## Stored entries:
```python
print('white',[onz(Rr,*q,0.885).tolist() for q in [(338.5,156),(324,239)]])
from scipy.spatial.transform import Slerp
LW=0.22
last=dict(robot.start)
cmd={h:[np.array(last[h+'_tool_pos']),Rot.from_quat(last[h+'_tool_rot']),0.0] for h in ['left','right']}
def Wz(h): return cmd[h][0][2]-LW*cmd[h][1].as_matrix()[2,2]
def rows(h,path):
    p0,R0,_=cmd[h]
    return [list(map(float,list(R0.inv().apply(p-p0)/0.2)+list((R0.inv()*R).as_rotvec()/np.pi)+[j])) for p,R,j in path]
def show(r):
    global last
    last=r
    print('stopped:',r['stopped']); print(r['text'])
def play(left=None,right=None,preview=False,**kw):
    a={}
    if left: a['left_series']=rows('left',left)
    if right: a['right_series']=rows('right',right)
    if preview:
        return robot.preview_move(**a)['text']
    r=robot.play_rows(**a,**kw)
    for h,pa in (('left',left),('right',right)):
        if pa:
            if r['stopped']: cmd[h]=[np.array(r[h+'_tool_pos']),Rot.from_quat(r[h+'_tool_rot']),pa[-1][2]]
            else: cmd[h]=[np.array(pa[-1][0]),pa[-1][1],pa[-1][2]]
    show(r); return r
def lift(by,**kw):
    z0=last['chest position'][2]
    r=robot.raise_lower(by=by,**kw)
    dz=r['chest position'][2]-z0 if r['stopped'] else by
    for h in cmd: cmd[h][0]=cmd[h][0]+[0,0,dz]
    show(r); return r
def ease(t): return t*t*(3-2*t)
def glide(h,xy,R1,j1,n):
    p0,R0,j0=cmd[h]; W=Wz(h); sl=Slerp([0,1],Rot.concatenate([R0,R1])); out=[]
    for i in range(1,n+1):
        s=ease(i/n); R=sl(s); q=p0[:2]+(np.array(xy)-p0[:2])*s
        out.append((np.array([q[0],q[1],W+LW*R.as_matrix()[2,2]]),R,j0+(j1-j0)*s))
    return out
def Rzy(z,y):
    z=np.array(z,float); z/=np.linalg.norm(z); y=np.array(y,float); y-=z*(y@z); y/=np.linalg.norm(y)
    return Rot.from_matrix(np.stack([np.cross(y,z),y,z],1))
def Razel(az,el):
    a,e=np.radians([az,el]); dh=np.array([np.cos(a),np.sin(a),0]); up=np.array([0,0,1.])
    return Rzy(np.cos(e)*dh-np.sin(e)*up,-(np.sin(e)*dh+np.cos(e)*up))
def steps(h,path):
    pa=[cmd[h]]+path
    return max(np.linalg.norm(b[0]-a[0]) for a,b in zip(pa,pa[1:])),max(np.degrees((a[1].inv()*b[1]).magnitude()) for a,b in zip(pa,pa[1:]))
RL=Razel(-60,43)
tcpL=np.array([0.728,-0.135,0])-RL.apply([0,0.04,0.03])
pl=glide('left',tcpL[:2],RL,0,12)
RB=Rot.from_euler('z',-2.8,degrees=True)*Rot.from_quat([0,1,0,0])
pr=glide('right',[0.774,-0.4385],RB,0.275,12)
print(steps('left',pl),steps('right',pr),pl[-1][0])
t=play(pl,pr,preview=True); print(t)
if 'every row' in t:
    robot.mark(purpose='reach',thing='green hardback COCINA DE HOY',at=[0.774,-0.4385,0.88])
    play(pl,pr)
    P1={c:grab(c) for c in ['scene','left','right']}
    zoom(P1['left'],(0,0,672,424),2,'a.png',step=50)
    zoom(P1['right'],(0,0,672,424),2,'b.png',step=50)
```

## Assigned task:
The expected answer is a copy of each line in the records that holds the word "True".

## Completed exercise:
RB=Rot.from_euler('z',-2.8,degrees=True)*Rot.from_quat([0,1,0,0])
t=play(pl,pr,preview=True); print(t)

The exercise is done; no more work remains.